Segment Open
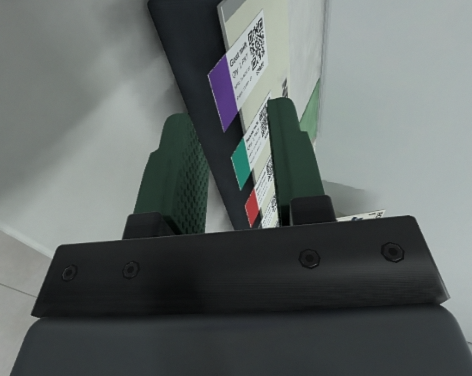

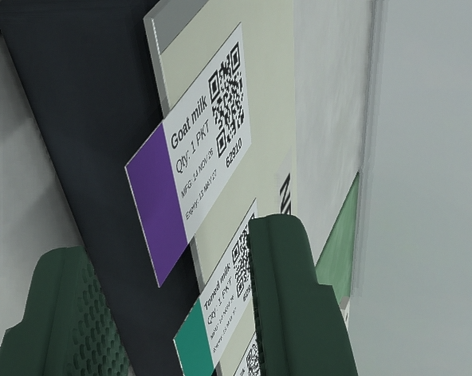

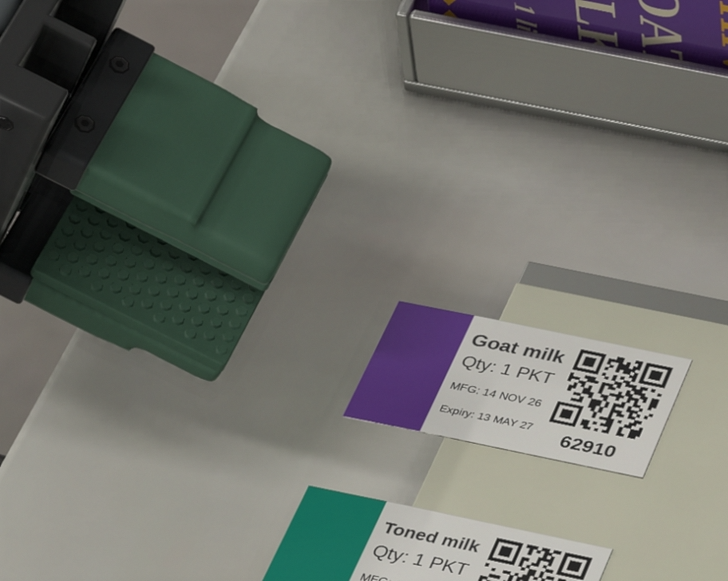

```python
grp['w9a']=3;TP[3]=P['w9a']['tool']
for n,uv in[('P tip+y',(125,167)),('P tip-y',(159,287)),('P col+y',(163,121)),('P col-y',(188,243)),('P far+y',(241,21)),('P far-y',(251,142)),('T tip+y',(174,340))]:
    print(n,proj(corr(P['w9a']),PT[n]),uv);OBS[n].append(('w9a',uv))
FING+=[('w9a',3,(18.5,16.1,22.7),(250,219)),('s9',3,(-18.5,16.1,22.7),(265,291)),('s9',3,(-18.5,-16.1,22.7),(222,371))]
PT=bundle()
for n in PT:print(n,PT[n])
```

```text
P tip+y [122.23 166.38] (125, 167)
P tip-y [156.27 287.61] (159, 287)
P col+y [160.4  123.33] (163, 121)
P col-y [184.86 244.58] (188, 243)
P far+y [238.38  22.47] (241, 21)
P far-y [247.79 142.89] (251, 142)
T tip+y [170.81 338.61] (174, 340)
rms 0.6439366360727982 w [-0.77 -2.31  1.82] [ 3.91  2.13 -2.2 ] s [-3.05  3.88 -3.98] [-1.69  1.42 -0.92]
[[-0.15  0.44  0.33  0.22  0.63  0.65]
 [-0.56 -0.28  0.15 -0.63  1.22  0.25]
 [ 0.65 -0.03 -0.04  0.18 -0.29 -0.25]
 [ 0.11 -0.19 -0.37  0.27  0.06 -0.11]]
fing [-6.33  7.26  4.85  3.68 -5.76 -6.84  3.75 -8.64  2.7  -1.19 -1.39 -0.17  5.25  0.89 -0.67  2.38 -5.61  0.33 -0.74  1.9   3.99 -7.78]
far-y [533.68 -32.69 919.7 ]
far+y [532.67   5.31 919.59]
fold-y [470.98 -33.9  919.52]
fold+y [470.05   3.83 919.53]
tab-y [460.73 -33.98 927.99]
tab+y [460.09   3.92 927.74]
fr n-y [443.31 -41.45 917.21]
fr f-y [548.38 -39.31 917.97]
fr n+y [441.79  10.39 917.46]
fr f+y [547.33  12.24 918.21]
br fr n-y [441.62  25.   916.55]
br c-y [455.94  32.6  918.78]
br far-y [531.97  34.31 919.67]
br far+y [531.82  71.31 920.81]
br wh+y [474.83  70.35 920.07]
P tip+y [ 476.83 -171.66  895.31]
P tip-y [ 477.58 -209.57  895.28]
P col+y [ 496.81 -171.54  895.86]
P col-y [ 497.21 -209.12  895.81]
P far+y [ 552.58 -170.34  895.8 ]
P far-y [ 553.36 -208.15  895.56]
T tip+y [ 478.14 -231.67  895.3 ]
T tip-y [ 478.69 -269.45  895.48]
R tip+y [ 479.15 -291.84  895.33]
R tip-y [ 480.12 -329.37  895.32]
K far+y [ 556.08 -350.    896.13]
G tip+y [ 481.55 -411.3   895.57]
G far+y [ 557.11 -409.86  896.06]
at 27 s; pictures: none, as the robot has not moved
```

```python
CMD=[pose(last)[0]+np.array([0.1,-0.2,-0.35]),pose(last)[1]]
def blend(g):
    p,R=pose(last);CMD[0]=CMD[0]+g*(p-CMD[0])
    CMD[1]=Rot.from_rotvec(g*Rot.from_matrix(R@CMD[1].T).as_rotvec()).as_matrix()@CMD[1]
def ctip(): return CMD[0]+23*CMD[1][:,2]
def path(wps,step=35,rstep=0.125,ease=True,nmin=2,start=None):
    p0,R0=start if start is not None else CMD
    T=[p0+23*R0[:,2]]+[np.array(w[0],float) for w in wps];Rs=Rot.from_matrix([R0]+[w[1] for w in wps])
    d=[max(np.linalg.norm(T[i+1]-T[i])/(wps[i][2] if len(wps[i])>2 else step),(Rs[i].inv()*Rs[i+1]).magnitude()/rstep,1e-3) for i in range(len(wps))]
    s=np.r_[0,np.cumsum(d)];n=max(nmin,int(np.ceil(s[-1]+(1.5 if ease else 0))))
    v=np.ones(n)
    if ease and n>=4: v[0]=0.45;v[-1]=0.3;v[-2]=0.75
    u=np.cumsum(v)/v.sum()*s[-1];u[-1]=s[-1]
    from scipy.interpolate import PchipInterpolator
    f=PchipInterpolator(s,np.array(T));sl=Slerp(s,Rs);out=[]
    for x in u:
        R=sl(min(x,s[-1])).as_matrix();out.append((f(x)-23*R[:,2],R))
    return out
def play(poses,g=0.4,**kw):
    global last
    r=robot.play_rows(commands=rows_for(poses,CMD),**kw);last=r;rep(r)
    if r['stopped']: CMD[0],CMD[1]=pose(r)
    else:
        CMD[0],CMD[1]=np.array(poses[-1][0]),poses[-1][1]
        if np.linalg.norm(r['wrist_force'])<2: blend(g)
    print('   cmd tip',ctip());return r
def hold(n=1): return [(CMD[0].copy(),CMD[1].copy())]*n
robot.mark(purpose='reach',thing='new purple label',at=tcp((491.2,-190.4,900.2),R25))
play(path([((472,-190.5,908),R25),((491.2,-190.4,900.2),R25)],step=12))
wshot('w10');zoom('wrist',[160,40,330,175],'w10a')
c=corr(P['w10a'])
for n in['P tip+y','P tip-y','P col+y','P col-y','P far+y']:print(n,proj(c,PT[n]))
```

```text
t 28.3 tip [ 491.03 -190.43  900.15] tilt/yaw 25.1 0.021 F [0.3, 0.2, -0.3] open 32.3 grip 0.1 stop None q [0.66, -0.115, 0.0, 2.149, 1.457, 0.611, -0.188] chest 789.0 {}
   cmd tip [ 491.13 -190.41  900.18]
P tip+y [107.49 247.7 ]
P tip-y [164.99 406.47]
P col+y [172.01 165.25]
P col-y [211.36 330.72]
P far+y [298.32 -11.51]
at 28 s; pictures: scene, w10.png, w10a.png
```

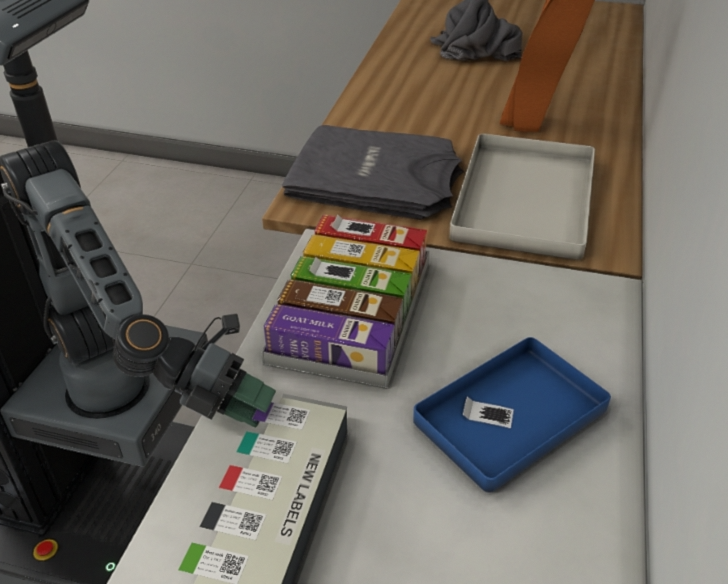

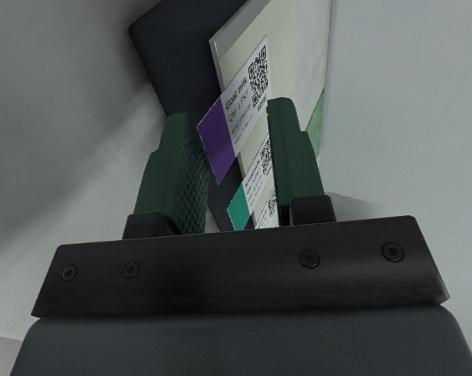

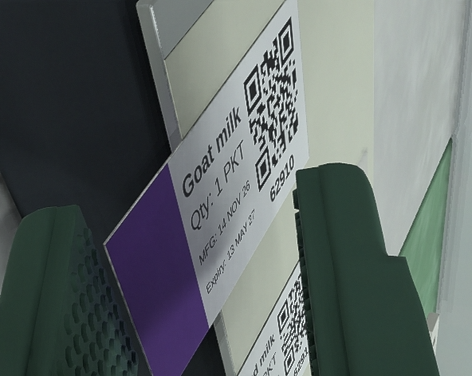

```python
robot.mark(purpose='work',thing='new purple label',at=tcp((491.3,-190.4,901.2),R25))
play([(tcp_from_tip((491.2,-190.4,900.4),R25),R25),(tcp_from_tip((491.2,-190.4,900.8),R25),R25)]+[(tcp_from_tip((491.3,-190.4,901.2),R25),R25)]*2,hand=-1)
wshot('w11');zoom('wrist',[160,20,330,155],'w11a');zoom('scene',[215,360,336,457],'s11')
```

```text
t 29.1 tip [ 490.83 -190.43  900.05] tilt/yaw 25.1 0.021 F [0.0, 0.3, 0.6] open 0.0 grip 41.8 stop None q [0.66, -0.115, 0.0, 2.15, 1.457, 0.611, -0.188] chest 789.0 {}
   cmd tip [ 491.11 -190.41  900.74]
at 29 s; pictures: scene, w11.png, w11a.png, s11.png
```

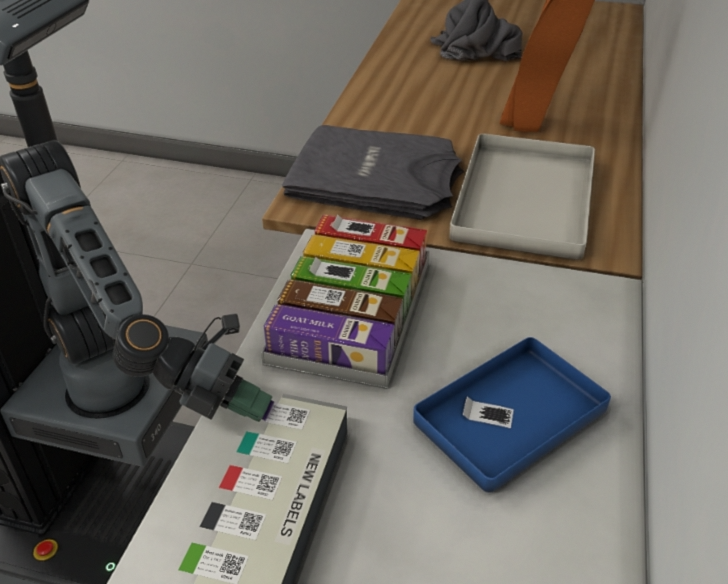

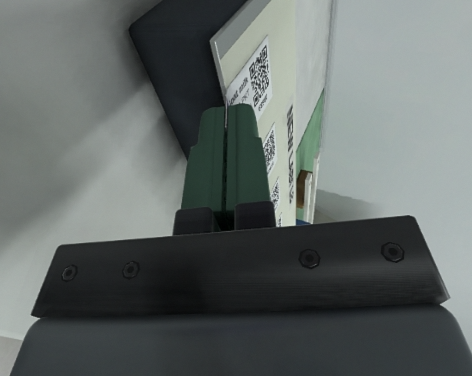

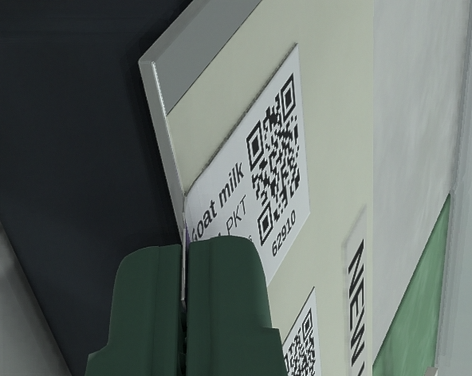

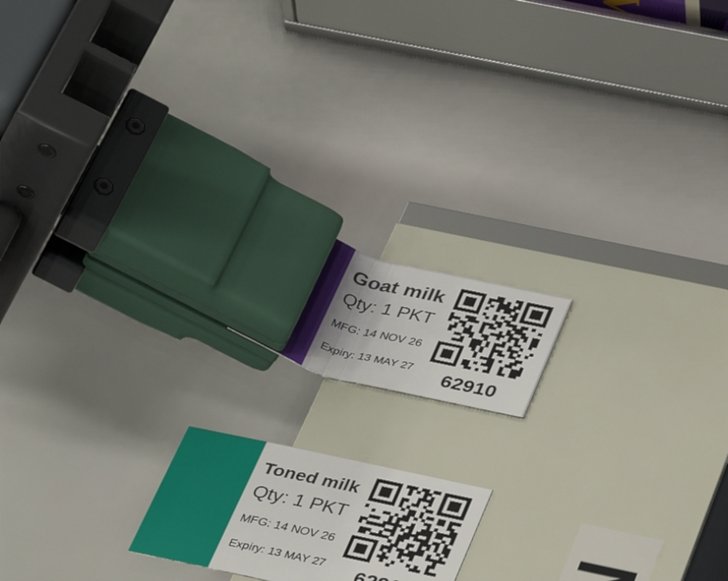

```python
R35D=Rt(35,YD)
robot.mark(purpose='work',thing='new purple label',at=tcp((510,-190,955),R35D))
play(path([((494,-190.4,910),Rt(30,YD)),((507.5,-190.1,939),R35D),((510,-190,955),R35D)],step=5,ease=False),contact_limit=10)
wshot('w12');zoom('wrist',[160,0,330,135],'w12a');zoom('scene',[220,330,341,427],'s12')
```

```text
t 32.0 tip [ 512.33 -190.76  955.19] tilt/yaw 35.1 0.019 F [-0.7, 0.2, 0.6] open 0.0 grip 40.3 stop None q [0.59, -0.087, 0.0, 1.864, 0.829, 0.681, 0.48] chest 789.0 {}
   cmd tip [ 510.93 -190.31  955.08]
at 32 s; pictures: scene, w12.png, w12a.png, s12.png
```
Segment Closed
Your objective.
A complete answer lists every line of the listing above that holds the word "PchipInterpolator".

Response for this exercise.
    from scipy.interpolate import PchipInterpolator
    f=PchipInterpolator(s,np.array(T));sl=Slerp(s,Rs);out=[]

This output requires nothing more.